Choosing to add all the possible enclosed
volumes leads to the final stellation of the icosahedron; a star with
60 sharp points arranged in clusters of 5. 

Intermediate stellations include some regular forms. For example, the compound of five octahedra:
the 20 faces of the icosahedron extend into 8 faces of each of 5
octahedra. Each icosahedron face generates two faces of distinct
octahedra. Here, the stellation is semitransparent so that we can see
the icosahedron forming the five octahedra. 

Similarly, adding some furtherout carefully selected volumes forms the compound of five tetrahedra. Now each icosahedron face generates only one tetrahedron face. 

The five tetrahedra above can be selected in two
enantiomorphous (mirror reflection) forms. Combining both forms by
selecting more stellation volumes leads to the compound of ten tetrahedra. Now each icosahedron face generates two faces of distinct tetrahedra. 

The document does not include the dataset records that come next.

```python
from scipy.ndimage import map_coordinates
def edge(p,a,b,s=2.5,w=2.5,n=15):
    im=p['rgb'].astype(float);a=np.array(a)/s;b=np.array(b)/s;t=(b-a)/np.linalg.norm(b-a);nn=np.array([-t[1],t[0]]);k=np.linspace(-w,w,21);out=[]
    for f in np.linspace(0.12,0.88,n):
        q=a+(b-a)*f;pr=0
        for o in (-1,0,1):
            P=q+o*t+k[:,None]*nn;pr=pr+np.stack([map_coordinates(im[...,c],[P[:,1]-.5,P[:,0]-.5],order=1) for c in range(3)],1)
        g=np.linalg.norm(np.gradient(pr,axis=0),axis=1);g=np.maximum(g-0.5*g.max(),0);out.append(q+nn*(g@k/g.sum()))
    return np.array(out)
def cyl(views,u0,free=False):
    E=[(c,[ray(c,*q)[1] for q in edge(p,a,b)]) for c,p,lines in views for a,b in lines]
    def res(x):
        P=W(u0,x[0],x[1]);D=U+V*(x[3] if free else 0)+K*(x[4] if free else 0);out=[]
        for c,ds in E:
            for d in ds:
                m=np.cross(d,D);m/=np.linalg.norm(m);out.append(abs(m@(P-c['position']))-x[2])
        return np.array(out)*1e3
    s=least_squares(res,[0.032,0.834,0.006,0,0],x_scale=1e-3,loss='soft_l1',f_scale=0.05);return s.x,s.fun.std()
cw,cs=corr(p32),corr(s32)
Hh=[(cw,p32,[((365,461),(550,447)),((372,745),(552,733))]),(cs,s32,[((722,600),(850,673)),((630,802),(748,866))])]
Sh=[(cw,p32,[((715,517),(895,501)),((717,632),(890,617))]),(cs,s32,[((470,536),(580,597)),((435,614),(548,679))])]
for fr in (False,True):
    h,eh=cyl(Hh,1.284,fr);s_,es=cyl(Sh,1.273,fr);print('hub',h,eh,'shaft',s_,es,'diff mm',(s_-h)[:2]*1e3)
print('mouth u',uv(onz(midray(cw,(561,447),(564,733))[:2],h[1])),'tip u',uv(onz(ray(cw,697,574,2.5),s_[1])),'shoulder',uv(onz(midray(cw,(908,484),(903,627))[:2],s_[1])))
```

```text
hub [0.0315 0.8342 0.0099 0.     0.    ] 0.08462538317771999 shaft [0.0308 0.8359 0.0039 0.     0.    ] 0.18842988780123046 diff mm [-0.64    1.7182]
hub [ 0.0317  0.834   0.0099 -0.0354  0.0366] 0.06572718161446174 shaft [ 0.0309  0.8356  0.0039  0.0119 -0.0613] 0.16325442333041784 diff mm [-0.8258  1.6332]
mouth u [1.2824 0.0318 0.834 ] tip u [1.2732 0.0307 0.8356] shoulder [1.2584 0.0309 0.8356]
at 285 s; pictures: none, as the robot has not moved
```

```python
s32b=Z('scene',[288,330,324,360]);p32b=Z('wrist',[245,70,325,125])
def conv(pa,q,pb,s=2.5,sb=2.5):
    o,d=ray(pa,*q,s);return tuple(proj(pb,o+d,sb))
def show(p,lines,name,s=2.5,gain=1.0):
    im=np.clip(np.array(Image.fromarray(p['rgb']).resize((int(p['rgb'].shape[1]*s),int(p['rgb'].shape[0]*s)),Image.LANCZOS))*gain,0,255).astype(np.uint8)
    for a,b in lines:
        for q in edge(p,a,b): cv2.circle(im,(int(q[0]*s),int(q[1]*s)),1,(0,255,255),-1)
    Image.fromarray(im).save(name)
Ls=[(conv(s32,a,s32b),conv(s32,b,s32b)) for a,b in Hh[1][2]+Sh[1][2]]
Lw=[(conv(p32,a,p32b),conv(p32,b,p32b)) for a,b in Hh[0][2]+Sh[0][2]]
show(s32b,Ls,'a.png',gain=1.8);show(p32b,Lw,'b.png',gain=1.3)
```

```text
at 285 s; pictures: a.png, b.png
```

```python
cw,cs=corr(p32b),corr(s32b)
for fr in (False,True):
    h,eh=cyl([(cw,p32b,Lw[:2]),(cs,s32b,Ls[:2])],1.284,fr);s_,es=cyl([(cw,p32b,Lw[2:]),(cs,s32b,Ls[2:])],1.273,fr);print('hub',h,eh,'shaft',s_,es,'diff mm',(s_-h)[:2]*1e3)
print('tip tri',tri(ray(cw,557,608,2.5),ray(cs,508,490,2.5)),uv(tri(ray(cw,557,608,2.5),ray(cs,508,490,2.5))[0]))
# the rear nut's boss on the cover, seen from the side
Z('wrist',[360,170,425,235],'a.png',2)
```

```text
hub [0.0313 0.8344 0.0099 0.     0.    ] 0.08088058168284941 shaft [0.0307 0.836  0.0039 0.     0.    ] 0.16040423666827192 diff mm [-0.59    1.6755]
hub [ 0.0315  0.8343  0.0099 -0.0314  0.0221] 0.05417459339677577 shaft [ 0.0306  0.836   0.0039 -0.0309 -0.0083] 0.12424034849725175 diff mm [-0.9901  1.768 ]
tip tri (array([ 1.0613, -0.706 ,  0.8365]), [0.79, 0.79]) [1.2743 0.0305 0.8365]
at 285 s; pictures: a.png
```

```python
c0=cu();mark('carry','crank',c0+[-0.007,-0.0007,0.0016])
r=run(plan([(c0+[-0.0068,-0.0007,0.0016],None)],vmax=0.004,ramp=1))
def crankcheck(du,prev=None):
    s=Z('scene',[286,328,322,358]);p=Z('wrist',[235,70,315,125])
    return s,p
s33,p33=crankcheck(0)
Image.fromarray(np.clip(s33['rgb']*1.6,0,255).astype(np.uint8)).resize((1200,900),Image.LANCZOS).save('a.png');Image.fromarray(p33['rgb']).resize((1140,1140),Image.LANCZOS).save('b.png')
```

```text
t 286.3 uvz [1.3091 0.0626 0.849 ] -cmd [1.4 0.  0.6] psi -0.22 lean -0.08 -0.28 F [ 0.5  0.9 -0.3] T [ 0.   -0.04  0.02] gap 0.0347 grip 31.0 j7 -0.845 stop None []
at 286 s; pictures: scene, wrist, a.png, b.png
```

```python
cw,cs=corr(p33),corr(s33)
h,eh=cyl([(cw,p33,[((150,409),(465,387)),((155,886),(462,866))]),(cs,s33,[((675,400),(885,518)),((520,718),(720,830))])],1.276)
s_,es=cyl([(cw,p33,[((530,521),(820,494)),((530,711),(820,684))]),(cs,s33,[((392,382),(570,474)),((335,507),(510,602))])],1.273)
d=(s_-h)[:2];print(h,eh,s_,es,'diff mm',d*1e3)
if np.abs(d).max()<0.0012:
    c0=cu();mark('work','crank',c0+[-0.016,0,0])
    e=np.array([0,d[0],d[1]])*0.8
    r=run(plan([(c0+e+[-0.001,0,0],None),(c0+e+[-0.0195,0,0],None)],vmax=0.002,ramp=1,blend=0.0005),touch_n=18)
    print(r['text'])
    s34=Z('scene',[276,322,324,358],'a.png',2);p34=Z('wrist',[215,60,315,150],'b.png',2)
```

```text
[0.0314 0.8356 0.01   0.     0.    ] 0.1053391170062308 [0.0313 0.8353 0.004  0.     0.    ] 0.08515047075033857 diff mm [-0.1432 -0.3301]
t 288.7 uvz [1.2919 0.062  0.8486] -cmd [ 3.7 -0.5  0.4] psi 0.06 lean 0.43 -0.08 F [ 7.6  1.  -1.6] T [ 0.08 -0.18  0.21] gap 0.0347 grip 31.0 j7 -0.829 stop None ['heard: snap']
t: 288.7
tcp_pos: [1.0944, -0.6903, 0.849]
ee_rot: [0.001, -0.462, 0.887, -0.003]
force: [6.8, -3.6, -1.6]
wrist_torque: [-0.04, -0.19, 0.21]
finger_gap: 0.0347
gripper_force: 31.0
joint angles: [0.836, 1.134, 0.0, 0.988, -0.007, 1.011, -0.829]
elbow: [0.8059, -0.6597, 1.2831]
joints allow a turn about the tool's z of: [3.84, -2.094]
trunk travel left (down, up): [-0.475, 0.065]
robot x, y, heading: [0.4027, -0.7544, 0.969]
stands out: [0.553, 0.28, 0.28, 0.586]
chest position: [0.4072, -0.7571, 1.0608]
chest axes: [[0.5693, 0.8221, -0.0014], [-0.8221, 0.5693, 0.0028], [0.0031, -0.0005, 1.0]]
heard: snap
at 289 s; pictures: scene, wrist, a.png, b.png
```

The remaining regular stellation is the great icosahedron.
Each of the original icosahedron faces has been extended into a much
larger equilateral triangle. The resulting solid still has 20 faces
with the same icosahedral symmetry, but they intersect and five meet at
each vertex rather than three. 

The criteria of Coxeter et al for selecting volumes to
give distinct stellations lead to some unexpected results. For example,
can the mauve volumes here be considered a polyhedron? They are made up
of 60 small volumes which are joined only at edges and vertices. The
original icosahedron has been included to show how its face planes form
the volumes. 

Even more surprisingly, here is a stellation in
which 60 small volumes meet only at their vertices. Again, the original
icosahedron has been included.


Finally, this stellation consists of 12 unconnected volumes! Again, the original icosahedron has been included. 

Many other configurations of the elementary volumes are
possible, retaining the icosahedral symmetry. In this animation,
successive volumes are added, passing through a number of stellations
until the final stellation is reached. The sequence starts with the
triakis icosahedron and the compound of five octahedra, and passes through the compounds of of five tetrahedra and ten tetrahedra and the great icosahedron. Other sequences are possible.